In a very telling choice, the path to the building that houses the exhibit is lined with photographs of political events, in the order they happened. The theme is social and political engagement, and the problem of being a participant in the stories we try to tell about our lives. Remember that as you look at the box full of trash that Joseph Beuys swept off the street. It is, I'm not making this up, really cool.
If"Art of Two Germanies" is a reminder of the ways that art historians and political historians can speak to one another, it's also just a pleasure to look at.
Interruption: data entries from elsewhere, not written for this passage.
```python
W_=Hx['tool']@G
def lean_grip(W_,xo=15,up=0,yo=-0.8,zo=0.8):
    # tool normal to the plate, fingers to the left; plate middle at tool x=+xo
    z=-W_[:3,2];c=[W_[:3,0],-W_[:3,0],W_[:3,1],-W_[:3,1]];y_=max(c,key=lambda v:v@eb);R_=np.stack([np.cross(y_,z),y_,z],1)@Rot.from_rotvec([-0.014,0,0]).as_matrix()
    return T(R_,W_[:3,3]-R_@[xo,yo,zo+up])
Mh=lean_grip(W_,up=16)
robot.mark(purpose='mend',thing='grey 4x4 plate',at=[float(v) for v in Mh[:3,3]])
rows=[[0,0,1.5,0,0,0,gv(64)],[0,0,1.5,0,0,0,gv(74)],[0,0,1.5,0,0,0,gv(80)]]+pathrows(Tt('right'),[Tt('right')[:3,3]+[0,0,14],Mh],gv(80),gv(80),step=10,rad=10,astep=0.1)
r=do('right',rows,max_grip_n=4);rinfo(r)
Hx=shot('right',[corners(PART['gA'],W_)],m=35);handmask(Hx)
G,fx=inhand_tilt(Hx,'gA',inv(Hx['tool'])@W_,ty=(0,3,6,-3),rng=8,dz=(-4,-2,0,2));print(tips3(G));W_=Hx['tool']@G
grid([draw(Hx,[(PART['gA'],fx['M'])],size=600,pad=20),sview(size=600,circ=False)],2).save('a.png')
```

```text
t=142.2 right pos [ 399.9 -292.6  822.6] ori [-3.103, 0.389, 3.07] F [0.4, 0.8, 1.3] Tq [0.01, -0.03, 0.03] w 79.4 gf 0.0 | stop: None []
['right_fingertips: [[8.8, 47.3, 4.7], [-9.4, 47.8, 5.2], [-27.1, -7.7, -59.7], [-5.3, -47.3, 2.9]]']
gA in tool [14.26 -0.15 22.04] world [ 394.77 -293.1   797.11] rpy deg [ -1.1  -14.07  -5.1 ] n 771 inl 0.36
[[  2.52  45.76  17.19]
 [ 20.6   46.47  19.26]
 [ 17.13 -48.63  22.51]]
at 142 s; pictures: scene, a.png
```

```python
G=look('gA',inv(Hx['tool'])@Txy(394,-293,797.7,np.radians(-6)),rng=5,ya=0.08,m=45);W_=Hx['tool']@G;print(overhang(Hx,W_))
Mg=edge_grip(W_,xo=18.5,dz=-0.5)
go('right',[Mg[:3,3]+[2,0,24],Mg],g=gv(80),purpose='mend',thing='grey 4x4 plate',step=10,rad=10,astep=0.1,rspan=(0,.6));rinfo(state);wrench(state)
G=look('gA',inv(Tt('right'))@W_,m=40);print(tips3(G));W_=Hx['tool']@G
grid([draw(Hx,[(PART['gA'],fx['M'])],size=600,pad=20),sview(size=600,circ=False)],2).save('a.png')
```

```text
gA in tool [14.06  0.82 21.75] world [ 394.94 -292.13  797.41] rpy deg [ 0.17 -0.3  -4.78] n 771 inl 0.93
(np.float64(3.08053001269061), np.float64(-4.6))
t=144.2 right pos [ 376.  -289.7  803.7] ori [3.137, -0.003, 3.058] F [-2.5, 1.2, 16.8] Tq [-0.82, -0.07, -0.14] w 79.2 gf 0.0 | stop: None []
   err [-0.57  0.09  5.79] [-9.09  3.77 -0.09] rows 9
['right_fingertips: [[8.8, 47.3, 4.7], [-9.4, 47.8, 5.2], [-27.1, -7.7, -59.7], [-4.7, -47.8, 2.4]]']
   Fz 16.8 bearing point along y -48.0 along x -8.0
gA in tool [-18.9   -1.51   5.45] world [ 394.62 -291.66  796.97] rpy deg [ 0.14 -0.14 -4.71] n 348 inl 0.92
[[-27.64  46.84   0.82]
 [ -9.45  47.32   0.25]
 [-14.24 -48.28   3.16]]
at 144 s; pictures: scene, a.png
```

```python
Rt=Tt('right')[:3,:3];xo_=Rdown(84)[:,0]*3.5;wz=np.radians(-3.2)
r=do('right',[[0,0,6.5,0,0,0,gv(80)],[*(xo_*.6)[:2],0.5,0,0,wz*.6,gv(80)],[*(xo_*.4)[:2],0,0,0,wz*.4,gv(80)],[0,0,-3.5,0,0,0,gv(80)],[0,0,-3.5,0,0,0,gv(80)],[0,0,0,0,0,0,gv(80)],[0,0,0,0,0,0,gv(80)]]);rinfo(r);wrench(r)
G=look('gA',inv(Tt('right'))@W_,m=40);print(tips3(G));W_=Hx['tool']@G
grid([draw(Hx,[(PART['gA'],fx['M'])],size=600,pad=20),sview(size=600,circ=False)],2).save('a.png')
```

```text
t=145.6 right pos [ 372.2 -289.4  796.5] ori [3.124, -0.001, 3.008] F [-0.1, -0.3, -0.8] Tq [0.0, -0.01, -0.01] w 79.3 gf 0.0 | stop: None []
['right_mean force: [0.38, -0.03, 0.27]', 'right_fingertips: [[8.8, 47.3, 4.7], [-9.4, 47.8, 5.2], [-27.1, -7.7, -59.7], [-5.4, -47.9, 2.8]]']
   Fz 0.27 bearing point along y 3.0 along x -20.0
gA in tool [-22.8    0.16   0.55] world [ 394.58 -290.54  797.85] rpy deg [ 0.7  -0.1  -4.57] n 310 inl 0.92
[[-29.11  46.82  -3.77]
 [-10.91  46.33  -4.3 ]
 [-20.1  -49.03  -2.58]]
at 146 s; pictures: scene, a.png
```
Almost everything is interesting; at least a dozen pieces in this very large exhibit are as remarkable as anything you'll see in a museum. I spent some time finding images online, and planned to post links to show a few of the most remarkable pieces -- but the digital images don't do the job. You have to go stand in front of the things.
But plan a full day, and keep looking. It's a good time to go to LACMA:
A long walk across the campus, for example, you'll find a small exhibit of Lester Beall's strange and horrible New Deal posters for the Rural Electrification Administration. The digital image of this poster, for example, doesn't even begin to convey what it's like to stand there and look at the thing.
Also worth the time:"Shellshocked: German Expressionism after the Great War," where you'll find this.
And LACMA, ladies and gentlemen, has a bar. Case closed.